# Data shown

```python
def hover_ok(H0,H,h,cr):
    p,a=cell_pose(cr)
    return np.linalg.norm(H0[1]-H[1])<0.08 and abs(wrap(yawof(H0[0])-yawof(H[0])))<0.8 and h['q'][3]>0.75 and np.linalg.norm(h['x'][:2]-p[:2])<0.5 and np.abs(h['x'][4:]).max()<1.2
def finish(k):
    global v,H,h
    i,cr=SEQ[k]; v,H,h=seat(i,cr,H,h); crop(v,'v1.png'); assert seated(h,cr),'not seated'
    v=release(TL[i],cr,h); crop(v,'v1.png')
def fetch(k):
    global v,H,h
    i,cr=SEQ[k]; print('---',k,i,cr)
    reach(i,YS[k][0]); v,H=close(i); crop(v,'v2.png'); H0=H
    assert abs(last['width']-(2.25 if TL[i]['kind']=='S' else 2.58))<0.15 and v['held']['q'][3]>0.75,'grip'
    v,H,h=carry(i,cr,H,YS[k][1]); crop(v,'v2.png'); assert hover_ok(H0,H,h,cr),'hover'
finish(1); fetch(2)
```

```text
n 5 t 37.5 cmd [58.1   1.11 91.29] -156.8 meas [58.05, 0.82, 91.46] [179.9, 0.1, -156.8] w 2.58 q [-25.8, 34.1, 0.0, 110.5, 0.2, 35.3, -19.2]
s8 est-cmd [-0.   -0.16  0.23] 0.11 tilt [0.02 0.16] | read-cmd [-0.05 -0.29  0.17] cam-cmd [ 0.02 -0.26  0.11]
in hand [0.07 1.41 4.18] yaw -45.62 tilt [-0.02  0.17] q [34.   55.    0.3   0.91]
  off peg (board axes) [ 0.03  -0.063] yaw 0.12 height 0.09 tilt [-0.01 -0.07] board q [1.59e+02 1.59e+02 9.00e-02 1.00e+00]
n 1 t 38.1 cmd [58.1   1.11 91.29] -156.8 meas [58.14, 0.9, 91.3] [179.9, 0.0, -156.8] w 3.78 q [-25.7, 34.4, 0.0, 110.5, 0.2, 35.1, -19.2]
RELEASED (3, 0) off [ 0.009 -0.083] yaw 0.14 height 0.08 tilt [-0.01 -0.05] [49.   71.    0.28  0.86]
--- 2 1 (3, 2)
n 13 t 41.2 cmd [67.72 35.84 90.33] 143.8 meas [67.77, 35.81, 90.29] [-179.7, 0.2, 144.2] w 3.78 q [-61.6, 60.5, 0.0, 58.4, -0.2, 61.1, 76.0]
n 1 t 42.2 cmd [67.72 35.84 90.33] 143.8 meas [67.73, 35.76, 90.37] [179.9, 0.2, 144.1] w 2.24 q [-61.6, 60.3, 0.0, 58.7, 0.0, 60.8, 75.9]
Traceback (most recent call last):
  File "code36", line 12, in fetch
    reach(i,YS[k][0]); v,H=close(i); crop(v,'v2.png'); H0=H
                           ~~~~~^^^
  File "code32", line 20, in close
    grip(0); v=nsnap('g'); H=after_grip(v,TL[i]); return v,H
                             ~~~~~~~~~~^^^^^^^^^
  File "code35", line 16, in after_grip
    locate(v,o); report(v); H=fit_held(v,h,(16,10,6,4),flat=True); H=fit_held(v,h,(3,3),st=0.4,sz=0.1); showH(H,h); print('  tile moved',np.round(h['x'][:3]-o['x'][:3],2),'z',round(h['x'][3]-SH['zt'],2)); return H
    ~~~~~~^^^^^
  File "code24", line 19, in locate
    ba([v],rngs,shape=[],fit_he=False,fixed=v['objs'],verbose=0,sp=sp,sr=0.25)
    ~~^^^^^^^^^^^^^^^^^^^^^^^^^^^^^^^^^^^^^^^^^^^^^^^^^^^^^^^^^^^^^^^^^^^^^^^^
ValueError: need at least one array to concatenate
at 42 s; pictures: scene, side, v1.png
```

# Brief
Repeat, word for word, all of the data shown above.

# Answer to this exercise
```python
def hover_ok(H0,H,h,cr):
    p,a=cell_pose(cr)
    return np.linalg.norm(H0[1]-H[1])<0.08 and abs(wrap(yawof(H0[0])-yawof(H[0])))<0.8 and h['q'][3]>0.75 and np.linalg.norm(h['x'][:2]-p[:2])<0.5 and np.abs(h['x'][4:]).max()<1.2
def finish(k):
    global v,H,h
    i,cr=SEQ[k]; v,H,h=seat(i,cr,H,h); crop(v,'v1.png'); assert seated(h,cr),'not seated'
    v=release(TL[i],cr,h); crop(v,'v1.png')
def fetch(k):
    global v,H,h
    i,cr=SEQ[k]; print('---',k,i,cr)
    reach(i,YS[k][0]); v,H=close(i); crop(v,'v2.png'); H0=H
    assert abs(last['width']-(2.25 if TL[i]['kind']=='S' else 2.58))<0.15 and v['held']['q'][3]>0.75,'grip'
    v,H,h=carry(i,cr,H,YS[k][1]); crop(v,'v2.png'); assert hover_ok(H0,H,h,cr),'hover'
finish(1); fetch(2)
```

```text
n 5 t 37.5 cmd [58.1   1.11 91.29] -156.8 meas [58.05, 0.82, 91.46] [179.9, 0.1, -156.8] w 2.58 q [-25.8, 34.1, 0.0, 110.5, 0.2, 35.3, -19.2]
s8 est-cmd [-0.   -0.16  0.23] 0.11 tilt [0.02 0.16] | read-cmd [-0.05 -0.29  0.17] cam-cmd [ 0.02 -0.26  0.11]
in hand [0.07 1.41 4.18] yaw -45.62 tilt [-0.02  0.17] q [34.   55.    0.3   0.91]
  off peg (board axes) [ 0.03  -0.063] yaw 0.12 height 0.09 tilt [-0.01 -0.07] board q [1.59e+02 1.59e+02 9.00e-02 1.00e+00]
n 1 t 38.1 cmd [58.1   1.11 91.29] -156.8 meas [58.14, 0.9, 91.3] [179.9, 0.0, -156.8] w 3.78 q [-25.7, 34.4, 0.0, 110.5, 0.2, 35.1, -19.2]
RELEASED (3, 0) off [ 0.009 -0.083] yaw 0.14 height 0.08 tilt [-0.01 -0.05] [49.   71.    0.28  0.86]
--- 2 1 (3, 2)
n 13 t 41.2 cmd [67.72 35.84 90.33] 143.8 meas [67.77, 35.81, 90.29] [-179.7, 0.2, 144.2] w 3.78 q [-61.6, 60.5, 0.0, 58.4, -0.2, 61.1, 76.0]
n 1 t 42.2 cmd [67.72 35.84 90.33] 143.8 meas [67.73, 35.76, 90.37] [179.9, 0.2, 144.1] w 2.24 q [-61.6, 60.3, 0.0, 58.7, 0.0, 60.8, 75.9]
Traceback (most recent call last):
  File "code36", line 12, in fetch
    reach(i,YS[k][0]); v,H=close(i); crop(v,'v2.png'); H0=H
                           ~~~~~^^^
  File "code32", line 20, in close
    grip(0); v=nsnap('g'); H=after_grip(v,TL[i]); return v,H
                             ~~~~~~~~~~^^^^^^^^^
  File "code35", line 16, in after_grip
    locate(v,o); report(v); H=fit_held(v,h,(16,10,6,4),flat=True); H=fit_held(v,h,(3,3),st=0.4,sz=0.1); showH(H,h); print('  tile moved',np.round(h['x'][:3]-o['x'][:3],2),'z',round(h['x'][3]-SH['zt'],2)); return H
    ~~~~~~^^^^^
  File "code24", line 19, in locate
    ba([v],rngs,shape=[],fit_he=False,fixed=v['objs'],verbose=0,sp=sp,sr=0.25)
    ~~^^^^^^^^^^^^^^^^^^^^^^^^^^^^^^^^^^^^^^^^^^^^^^^^^^^^^^^^^^^^^^^^^^^^^^^^
ValueError: need at least one array to concatenate
at 42 s; pictures: scene, side, v1.png
```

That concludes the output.